Deputados federais de São Paulo destinaram mais de R$ 30,4 milhões em emendas parlamentares para fora do Estado em 2024. Desde o início do mandato, em 2023, os repasses interestaduais já somam cerca de R$ 55 milhões. Ao todo, 22 parlamentares paulistas enviaram recursos para outros Estados nesse período.
Embora não seja ilegal, a prática contraria o discurso de representatividade adotado pelos próprios congressistas, segundo especialistas ouvidos pelo Estadão. A ampliação desse tipo de repasse também entrou no radar do Supremo Tribunal Federal (STF), que proibiu essa manobra para as emendas Pix, modalidade que permite transferência direta de recursos públicos sem transparência.
Em 2024, Luiz Philippe de Orleans e Bragança (PL) destinou R$ 500 mil a Alcântara, no Maranhão. O deputado de São Paulo, descendente da antiga família imperial, é conhecido como “príncipe”. Ele é trineto da princesa Isabel. No total, ele repassou R$ 1,9 milhão a outros Estados. O deputado paulista Vicentinho (PT) destinou R$ 300 mil para Parnarama (MA), com cerca de 31 mil moradores.

O levantamento do Estadão, com base na plataforma Central das Emendas, considerou apenas emendas individuais, incluindo a modalidade Pix, que foram empenhadas, ou seja, que já tiveram o pagamento autorizado pelo governo. Por definição, esse tipo de emenda foi criado para atender demandas locais, sob o argumento de que os parlamentares conhecem de perto as necessidades da própria base eleitoral.
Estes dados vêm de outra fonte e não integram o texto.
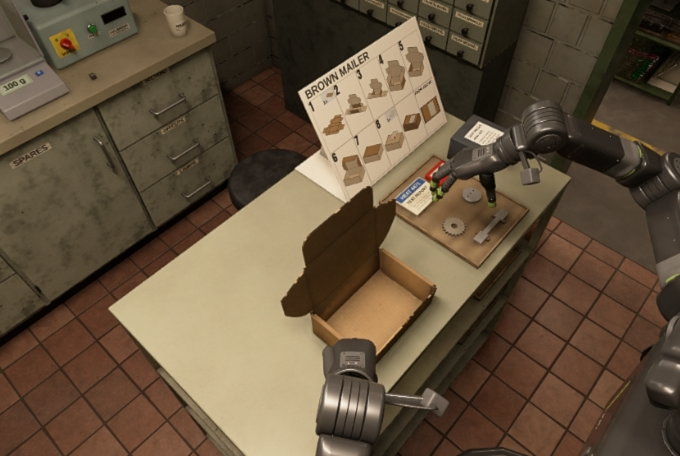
Para Maria Atoji, da Transparência Brasil, o uso das emendas individuais para enviar recursos a outros Estados tem se tornado cada vez mais estratégico e recorrente, muitas vezes desconectado da lógica territorial que os próprios parlamentares dizem defender.
Ela ressalta que, embora os R$ 55 milhões enviados por deputados paulistas a outros Estados representem pouco mais de 3% do total pago em emendas em 2023 e 2024, o impacto é significativo no contexto municipal.
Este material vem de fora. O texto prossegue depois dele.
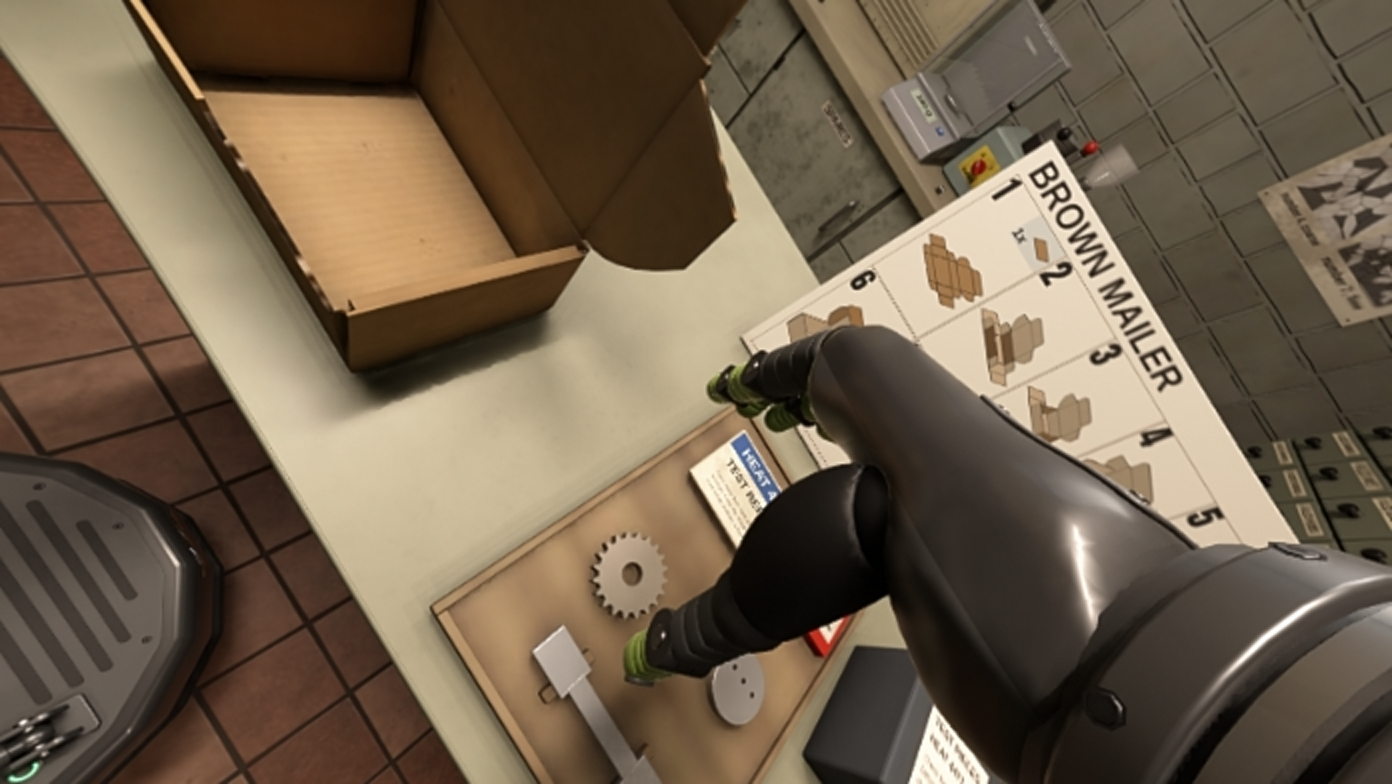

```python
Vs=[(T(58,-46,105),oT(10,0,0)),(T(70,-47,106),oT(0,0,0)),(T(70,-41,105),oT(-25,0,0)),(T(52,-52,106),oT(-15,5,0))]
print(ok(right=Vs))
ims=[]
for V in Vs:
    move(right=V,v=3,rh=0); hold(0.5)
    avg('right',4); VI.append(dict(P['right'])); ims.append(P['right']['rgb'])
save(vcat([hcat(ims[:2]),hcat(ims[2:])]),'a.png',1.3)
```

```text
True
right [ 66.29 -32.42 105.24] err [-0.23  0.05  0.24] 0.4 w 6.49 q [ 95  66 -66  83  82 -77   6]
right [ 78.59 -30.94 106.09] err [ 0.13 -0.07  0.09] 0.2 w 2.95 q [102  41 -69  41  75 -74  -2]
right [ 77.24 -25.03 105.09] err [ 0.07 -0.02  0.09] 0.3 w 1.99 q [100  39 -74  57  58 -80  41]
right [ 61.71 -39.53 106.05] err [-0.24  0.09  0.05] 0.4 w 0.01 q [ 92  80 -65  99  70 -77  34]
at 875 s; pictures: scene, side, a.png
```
“Não se trata apenas do percentual, mas do princípio: as emendas individuais foram criadas para atender demandas locais. Quando os recursos são enviados para fora, é preciso questionar se isso está realmente alinhado ao papel de representar a própria base eleitoral”. A destinação de emendas a outros Estados deve vir sempre acompanhada de uma justificativa clara, com explicações não apenas aos eleitores, mas também aos órgãos de controle.
STF proibiu envio de emendas pix para outros Estados
Em 2024, o ministro Flávio Dino proibiu que emendas Pix fossem destinadas a Estados diferentes do reduto eleitoral do parlamentar, salvo em casos de projetos de abrangência nacional. A medida pode abrir caminho para restrições em outras modalidades, como as emendas individuais de objeto definido, explica Humberto Nunes Alencar, pesquisador do Instituto Brasileiro de Ensino Desenvolvimento e Pesquisa (IDP).
Para Alencar, a decisão escancara um problema mais amplo: o descolamento crescente entre a lógica das emendas e o princípio da representação. “A ideia de que o parlamentar destina recursos para os locais que conhece e onde foi eleito cai por terra”, afirma.
O pesquisador pontua ainda que a prática dos parlamentares fragmenta ainda mais o orçamento, enfraquece o planejamento e favorece políticas públicas improvisadas, muitas vezes guiadas por interesses individuais e descoladas de prioridades estruturantes. ” O sistema de emendas é distorcido e não pode continuar assim”, completa.